I started to pray out loud to the air, as I always did on the walks around that lake. I started to ask why I was doing this. Why now? What next? Was He sure? Was I sure? Why would I be asked to leave this beautiful, good, thriving place?
And through the rapid passing of questions through my mind one very clear, very calm sentence whispered into the violence.
“Child, do you think this is all I have for you?”
All the sudden my questions turned from why’s to wonder. What awaited beyond my letting go? What would I miss if I was unwilling to trust? What would I sacrifice if I was so focused on the good in front of me that I couldn’t see the great beyond the release?
I imagine it’s like climbing a mountain. The trail narrows and your legs burn, and your chest is heavy, and the trees crowd your sight. The walk has been lovely, the scenery – delicious, the views – delightful, and that’s enough. And so, you turn back for the bottom, thinking it’s all been just enough, when you were actually four, small steps from the thrill of the summit. You miss the clearing. You miss the view. You miss the victory, the celebration, the accomplishment, the satisfaction of knowing you did what you were meant to do.
I don’t want to miss the summit.

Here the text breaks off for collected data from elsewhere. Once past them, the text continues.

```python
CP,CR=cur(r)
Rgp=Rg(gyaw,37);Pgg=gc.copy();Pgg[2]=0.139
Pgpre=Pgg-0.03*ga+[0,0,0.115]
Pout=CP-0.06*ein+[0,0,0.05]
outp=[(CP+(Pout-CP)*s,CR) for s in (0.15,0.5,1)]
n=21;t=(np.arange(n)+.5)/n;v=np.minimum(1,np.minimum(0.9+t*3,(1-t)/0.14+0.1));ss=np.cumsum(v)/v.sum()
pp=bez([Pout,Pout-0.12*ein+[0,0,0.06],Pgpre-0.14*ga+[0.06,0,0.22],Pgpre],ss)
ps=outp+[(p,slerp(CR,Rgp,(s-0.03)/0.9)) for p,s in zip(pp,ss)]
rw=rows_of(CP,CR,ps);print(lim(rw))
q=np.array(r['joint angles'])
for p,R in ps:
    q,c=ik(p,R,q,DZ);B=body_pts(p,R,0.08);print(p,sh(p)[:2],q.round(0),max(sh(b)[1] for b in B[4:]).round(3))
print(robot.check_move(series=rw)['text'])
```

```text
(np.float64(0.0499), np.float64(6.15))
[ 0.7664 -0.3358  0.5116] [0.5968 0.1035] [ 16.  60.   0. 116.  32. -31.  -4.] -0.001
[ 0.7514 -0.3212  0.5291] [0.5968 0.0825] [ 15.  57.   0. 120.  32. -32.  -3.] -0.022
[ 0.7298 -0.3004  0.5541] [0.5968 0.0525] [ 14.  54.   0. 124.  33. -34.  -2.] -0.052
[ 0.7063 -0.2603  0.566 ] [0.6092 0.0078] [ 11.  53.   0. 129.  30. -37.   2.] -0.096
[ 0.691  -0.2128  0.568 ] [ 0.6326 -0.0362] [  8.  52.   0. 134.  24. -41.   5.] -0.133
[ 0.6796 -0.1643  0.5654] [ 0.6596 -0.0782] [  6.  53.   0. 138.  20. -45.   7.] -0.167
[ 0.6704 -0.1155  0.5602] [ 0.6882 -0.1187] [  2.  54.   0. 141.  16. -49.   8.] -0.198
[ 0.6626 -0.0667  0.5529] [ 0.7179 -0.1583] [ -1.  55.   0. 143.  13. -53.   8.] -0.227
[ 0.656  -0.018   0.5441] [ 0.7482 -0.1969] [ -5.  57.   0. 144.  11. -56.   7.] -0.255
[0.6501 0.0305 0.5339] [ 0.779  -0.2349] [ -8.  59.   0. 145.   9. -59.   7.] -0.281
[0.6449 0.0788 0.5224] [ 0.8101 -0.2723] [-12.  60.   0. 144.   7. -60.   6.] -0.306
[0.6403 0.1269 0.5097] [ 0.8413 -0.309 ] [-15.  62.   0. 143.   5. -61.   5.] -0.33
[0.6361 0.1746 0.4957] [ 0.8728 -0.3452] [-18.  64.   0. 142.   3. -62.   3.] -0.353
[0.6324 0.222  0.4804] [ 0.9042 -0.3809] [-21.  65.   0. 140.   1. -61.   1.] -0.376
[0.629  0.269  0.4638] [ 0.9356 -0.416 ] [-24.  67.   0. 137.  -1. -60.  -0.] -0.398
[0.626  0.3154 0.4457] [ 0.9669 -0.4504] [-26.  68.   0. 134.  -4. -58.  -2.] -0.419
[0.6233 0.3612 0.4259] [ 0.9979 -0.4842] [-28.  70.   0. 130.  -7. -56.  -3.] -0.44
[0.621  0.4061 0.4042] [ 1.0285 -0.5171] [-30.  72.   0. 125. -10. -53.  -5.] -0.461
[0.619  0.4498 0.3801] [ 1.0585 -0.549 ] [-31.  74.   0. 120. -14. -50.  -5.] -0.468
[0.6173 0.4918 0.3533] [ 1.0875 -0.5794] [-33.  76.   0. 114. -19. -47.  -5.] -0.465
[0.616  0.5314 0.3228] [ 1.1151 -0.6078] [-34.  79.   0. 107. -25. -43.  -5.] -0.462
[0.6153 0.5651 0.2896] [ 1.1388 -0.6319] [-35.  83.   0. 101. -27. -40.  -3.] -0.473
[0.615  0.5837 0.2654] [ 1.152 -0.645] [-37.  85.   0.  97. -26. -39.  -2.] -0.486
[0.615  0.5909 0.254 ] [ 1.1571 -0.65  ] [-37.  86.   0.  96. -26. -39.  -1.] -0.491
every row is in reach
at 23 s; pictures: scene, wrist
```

The climb most of the way up does not feel like the story we were created to live.
I don’t have a miraculous conclusion. I made the move. I let go. I did the thing. Everything has changed, and yet not much has changed at all. I imagine if you hang around long enough, you’ll get the story along with me, as I live it, right here in this very blog.
The only thing I know for sure is that questions that start with the word ‘why’ offer nothing more than silence and shrugged shoulders. And even as I sit here tonight, met with fresh situational disappointment and persistent temptations to ask ‘why’, I must posit this newly ever-present inquiry: “Child, do you think this is all I have for you?”
It changes everything. So, from one fellow journeyer to another; one, weary, four-steps-away mountain climber; one doubting, questioning, complaining, are-we-there-yet-shouter to another: do you think this is all He has for you?
It’s a question only you can answer, but I’ll see you on the trail. I may be sweating, sitting on a rock looking ticked and eating dried mango, but I’ll be there.